MOTS-c also appears to have effects on muscle physiology. It has been reported to enhance skeletal muscle function and endurance by optimizing energy utilization and mitochondrial biogenesis. These properties have led to speculation about its role in physical performance and recovery. However, the peptide is not currently approved for any medical or therapeutic use and is predominantly used in experimental settings.

To date, MOTS-c has not been evaluated in large-scale clinical trials, and its long-term safety and efficacy in humans remain undetermined. Most studies have been conducted in vitro or in rodent models, with a few preliminary investigations involving human cell cultures or small cohorts. As such, while its biological activity and potential therapeutic benefits are supported by growing preclinical data, further validation through rigorous clinical testing is necessary before MOTS-c can be translated into clinical use.

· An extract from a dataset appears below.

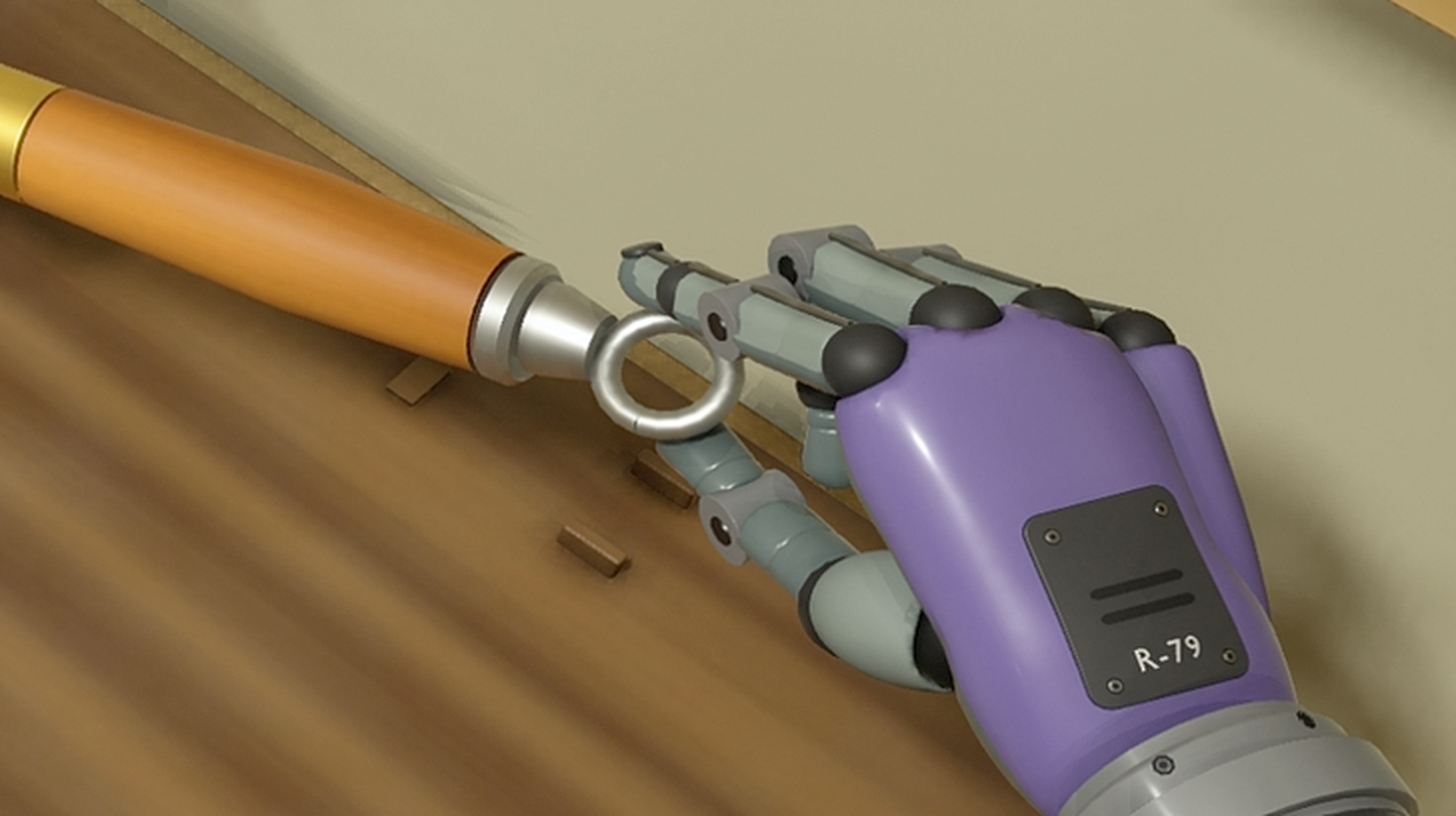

MOTS-c belongs to a broader class of peptides termed mitochondrial-derived peptides (MDPs), which represent a novel frontier in understanding mitochondrial signaling and its influence on systemic physiology. Alongside other MDPs such as humanin and SHLPs (small humanin-like peptides), MOTS-c exemplifies the expanding functional repertoire of the mitochondrial genome beyond its traditional role in energy production.

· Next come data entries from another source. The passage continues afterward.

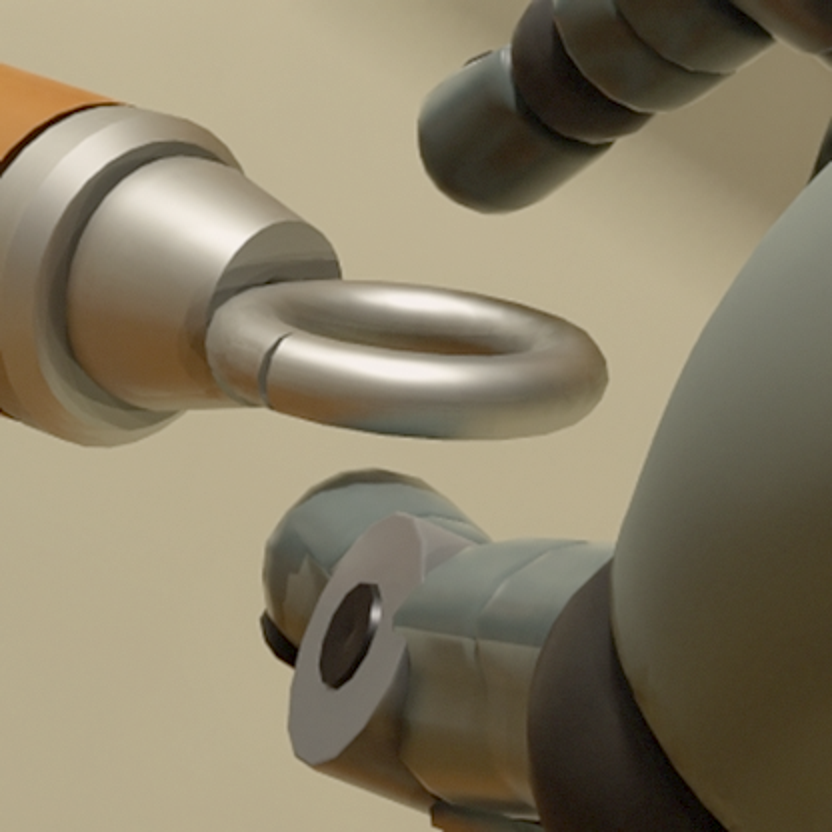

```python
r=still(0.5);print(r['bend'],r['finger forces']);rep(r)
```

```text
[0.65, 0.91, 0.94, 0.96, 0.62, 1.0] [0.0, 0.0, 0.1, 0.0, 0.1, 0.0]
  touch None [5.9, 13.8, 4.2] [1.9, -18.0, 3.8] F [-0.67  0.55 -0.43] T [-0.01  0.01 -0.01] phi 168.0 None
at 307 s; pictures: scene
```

In summary, MOTS-c is a mitochondrial-encoded peptide with verified roles in regulating metabolic homeostasis, enhancing insulin sensitivity, and promoting cellular adaptation to stress. It holds significant potential as a therapeutic agent for metabolic and age-related disorders, although its application in medicine remains at the investigational stage. The discovery of MOTS-c has provided valuable insight into mitochondria-to-nucleus communication and expanded the scope of mitochondrial biology in health and disease.